But look a little closer. Do you see something out of place? Something that looks like it doesn't belong?
How about now. Yep, see him? See that dairy calf?
Well....I know what you are thinking, but no. A dairy cow did not sneak into our field of black angus cows during mating season last year.
This dairy calf is a grafted calf.
I had no idea what a grafted calf was either, until a few weeks ago.
My husband came home and said, "Well, we had to graft a calf today." I looked at him cluelessly (which I do often) and asked him to please explain.
He told me that one of the baby calves died when it was born. Seems like it fell in a ditch or something. So that meant they had a mama cow without a baby cow, and that was not a good thing (I still need to ask him why that is not a good thing. Maybe cows can't handle engorgement?) Anyway...

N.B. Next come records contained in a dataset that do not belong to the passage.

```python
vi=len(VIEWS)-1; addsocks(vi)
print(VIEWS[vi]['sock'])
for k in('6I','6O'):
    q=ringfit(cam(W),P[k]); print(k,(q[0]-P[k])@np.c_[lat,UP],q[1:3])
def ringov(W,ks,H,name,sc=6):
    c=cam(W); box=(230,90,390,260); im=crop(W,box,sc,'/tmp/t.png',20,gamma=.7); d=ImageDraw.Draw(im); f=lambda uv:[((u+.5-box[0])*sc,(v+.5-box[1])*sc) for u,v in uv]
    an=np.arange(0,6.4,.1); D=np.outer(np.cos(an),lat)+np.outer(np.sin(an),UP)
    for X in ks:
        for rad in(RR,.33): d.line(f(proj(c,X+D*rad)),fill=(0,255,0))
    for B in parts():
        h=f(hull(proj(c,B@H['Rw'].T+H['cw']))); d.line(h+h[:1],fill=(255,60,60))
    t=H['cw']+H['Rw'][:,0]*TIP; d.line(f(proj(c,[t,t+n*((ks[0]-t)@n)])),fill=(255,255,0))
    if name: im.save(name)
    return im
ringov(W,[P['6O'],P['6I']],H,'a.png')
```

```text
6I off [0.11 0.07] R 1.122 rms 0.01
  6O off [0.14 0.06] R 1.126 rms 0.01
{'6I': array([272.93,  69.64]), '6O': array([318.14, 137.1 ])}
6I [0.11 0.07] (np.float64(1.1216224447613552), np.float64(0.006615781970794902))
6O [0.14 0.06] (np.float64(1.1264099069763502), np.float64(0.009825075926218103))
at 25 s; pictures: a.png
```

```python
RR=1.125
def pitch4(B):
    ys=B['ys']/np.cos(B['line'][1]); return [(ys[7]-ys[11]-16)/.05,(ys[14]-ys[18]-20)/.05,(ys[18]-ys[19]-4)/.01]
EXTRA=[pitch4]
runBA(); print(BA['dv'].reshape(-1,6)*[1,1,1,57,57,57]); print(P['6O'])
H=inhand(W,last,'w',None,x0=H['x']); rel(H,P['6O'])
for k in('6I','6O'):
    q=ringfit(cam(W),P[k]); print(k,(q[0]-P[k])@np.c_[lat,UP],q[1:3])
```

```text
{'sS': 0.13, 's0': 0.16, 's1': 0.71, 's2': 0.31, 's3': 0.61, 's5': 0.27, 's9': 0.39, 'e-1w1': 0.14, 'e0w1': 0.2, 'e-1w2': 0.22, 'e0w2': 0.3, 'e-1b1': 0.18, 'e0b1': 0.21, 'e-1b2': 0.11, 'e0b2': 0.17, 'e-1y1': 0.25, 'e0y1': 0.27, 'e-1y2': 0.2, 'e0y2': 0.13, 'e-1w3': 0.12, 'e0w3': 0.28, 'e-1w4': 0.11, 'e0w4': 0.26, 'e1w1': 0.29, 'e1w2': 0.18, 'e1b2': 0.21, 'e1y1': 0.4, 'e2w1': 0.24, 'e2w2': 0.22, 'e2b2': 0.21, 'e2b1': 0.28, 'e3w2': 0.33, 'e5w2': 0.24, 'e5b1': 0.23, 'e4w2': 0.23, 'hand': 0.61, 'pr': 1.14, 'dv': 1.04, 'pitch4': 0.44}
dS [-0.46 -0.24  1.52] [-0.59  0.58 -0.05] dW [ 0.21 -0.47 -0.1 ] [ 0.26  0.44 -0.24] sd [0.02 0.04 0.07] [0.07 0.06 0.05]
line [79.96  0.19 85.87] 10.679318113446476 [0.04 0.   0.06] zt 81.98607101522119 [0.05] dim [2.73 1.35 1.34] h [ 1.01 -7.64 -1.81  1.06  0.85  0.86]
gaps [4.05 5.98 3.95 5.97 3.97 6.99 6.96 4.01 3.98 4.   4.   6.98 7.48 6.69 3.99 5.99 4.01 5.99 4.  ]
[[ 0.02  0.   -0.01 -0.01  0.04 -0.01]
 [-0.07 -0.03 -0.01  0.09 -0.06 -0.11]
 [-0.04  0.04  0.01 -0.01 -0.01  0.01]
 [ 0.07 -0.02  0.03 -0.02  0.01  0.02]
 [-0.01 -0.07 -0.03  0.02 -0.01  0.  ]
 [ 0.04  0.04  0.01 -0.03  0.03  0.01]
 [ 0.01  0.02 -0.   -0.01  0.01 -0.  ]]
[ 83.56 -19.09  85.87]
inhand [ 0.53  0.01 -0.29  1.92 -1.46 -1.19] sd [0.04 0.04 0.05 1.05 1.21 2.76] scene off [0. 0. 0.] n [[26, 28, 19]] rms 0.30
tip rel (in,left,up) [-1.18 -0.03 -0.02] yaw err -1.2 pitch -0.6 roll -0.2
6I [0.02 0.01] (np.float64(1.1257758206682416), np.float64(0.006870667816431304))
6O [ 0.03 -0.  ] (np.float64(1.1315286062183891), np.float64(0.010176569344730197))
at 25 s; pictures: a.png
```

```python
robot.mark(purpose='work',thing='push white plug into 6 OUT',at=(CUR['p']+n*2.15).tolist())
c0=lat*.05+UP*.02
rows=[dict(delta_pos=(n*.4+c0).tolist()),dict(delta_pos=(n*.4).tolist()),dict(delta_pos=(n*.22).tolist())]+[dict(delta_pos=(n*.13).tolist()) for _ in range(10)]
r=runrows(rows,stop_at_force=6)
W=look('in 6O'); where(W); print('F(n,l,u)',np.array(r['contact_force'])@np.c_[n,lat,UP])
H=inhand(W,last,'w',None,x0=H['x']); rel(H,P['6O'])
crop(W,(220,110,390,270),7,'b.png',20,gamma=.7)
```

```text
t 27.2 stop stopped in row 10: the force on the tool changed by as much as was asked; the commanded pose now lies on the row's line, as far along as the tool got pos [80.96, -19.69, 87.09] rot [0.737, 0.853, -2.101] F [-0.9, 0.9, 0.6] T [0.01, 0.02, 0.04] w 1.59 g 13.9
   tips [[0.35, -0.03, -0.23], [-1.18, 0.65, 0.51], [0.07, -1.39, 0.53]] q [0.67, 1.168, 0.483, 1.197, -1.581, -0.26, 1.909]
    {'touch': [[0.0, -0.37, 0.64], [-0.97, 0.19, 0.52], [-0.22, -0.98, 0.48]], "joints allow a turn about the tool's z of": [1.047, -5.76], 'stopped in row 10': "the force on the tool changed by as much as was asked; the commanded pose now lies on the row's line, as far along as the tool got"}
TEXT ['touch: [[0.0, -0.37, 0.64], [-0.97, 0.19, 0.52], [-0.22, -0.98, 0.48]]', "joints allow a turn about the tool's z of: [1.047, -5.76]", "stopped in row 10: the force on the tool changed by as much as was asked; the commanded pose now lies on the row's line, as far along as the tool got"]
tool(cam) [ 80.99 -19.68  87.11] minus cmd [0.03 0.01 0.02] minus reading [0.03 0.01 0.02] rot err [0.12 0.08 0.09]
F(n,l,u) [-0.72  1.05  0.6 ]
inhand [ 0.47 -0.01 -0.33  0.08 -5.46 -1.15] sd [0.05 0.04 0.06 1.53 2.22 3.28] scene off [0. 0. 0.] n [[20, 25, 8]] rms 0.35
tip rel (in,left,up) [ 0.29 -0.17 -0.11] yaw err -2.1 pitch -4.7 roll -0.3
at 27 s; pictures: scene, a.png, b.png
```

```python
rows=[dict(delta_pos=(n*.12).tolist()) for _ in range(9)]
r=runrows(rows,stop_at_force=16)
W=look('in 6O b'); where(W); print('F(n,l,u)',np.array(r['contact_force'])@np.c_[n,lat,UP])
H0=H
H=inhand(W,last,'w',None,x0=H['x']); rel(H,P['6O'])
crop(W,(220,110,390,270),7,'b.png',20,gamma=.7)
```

So since they needed a calf for this mama, they went down to the dairy and bought a calf for $50. (Which I also don't understand all the way because then doesn't it leave another mama cow without a baby? Oh..wait...that mama cow is probably hooked up to a milking machine, so it doesn't matter, right?! Maybe I'm slowly figuring this out.)
Okay, so they bought the dairy calf and brought him back to our farm. Then they proceeded to skin the dead calf. Oh how fun. They took the hide of the dead calf and tied it onto the new dairy calf. This way, our mama cow would think it was HER calf because this new calf smelled like hers. My husband told me that they left the dead calf's skin on the dairy cow for a while, so that the dairy cow would be accepted and start nursing from our cow, thus adapting the correct smell.
And wahlah! It worked! Here is our little dairy cow in the midst of our black angus cows and is accepted as one of them, because he smells right. Dumb cows.
Although I was pretty excited about this cause I thought out loud, "Hey, and when this dairy cows grows up we can milk it!" To which my brother-in-law reminded me that it was a HE and not a SHE. Of course. The DAIRY would not want to sell their SHE cows for cheap.
So there you go. And yes, my husband still tells me he loves this new job. Even as we wade through manure, as he sticks his arm in their bums, as he shovels poop, and as he skins calves.